REBUILDING THE COUNTRY FOR ITS PEOPLE, THE MIDDLE EAST, AND THE WORLD

A thoughtful set of well-expressed recommendations, deserving of a wide audience among those charged with making big...

White paper from a knowledgeable civilian on how to reconstruct Iraq in the aftermath of war.

Debut author Braude brings solid credentials to bear on the advice he offers here to governments and nongovernmental organizations alike. Holder of a graduate degree from Princeton in Islamic studies, fluent in Arabic, Hebrew, and Farsi, the 28-year-old Iraqi-American also has close connections to the dissident and exile community.

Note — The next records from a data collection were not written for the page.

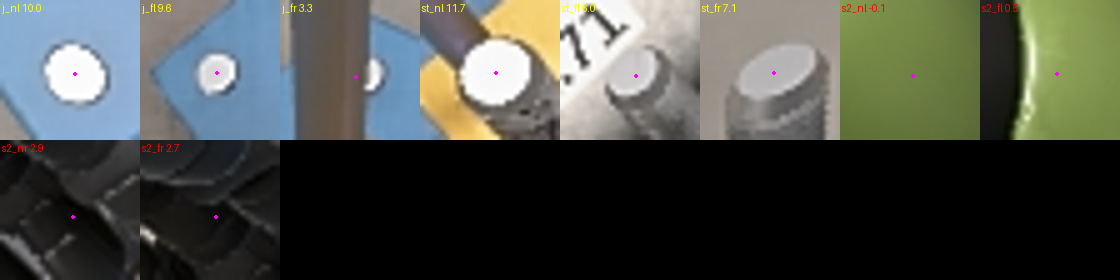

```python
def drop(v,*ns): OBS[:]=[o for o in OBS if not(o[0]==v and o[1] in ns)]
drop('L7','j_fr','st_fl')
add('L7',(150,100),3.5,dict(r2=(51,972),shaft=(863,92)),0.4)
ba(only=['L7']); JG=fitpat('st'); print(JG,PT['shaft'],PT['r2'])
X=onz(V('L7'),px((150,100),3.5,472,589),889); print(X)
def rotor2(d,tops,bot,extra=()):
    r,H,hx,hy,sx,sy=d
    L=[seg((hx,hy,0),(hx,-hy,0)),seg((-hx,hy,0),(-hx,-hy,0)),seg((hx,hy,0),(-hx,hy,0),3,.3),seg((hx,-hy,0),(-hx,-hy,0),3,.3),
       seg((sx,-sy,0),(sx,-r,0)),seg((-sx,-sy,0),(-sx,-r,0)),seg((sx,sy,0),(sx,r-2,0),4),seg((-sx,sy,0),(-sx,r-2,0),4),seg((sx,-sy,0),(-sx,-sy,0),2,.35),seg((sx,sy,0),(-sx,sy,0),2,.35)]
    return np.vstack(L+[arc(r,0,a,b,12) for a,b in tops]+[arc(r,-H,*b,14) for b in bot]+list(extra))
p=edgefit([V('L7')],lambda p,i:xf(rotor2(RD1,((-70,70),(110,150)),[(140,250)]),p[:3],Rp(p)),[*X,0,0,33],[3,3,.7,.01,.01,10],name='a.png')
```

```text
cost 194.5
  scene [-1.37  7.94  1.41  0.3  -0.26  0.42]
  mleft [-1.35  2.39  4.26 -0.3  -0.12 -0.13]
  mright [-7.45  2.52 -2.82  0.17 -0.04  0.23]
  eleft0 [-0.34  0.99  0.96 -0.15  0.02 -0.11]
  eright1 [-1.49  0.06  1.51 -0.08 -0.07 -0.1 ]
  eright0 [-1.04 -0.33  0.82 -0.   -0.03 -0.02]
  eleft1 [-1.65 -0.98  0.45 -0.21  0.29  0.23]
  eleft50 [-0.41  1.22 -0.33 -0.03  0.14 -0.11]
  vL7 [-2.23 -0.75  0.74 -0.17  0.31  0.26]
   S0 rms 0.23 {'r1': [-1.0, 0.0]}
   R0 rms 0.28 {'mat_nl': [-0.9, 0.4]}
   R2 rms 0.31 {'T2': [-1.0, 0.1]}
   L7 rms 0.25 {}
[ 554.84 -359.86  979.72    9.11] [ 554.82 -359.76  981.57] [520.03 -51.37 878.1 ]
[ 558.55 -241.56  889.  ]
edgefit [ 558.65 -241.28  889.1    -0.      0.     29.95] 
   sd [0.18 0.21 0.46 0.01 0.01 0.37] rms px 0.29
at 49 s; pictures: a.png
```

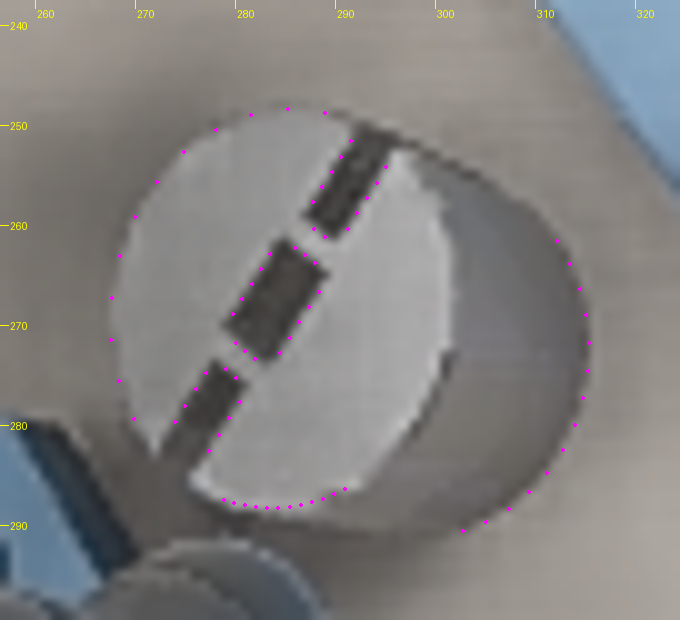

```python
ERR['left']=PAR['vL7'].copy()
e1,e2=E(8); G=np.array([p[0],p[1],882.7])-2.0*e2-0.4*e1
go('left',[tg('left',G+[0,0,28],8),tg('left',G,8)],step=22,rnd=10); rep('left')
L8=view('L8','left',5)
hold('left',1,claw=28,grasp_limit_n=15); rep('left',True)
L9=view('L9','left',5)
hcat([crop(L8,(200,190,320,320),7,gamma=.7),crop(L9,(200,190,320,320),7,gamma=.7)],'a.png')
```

All of these capabilities come into play here, as Braude impresses upon his readers that Iraq is far more than Saddam Hussein. Not only is it the long-ago birthplace of civilization, but until very recently, at its best and most thriving before Saddam’s Ba’ath Party set about its years-long campaign of suppression, Iraq was a multicultural nation, its people well educated and tolerant—all key ingredients, the author suggests, for the good state that can and should follow Saddam’s ouster. Many elements must be brought into the work of reconstruction, Braude writes, from the Iraqi army (which would be trimmed substantially to numbers that “ultimately depend on the level of American commitment to Baghdad’s security,” especially in the face of potential threats from Turkey and Iran) to the deprogrammed agents of the secret police, from teachers to lawyers and judges to expatriates, who will introduce “an inflow of ideological capital” that should serve to further the cause of democracy. Braude predicts good things: the flowering of a culture that has been driven underground, expressing itself in forms ranging from pop music to journalism; the reemergence of a civil society; the establishment of peace and prosperity in the region. All of which, in his optimistic view, could serve to prove “that the hell Iraqis have endured in recent years may mean very little in the grand scheme of things.”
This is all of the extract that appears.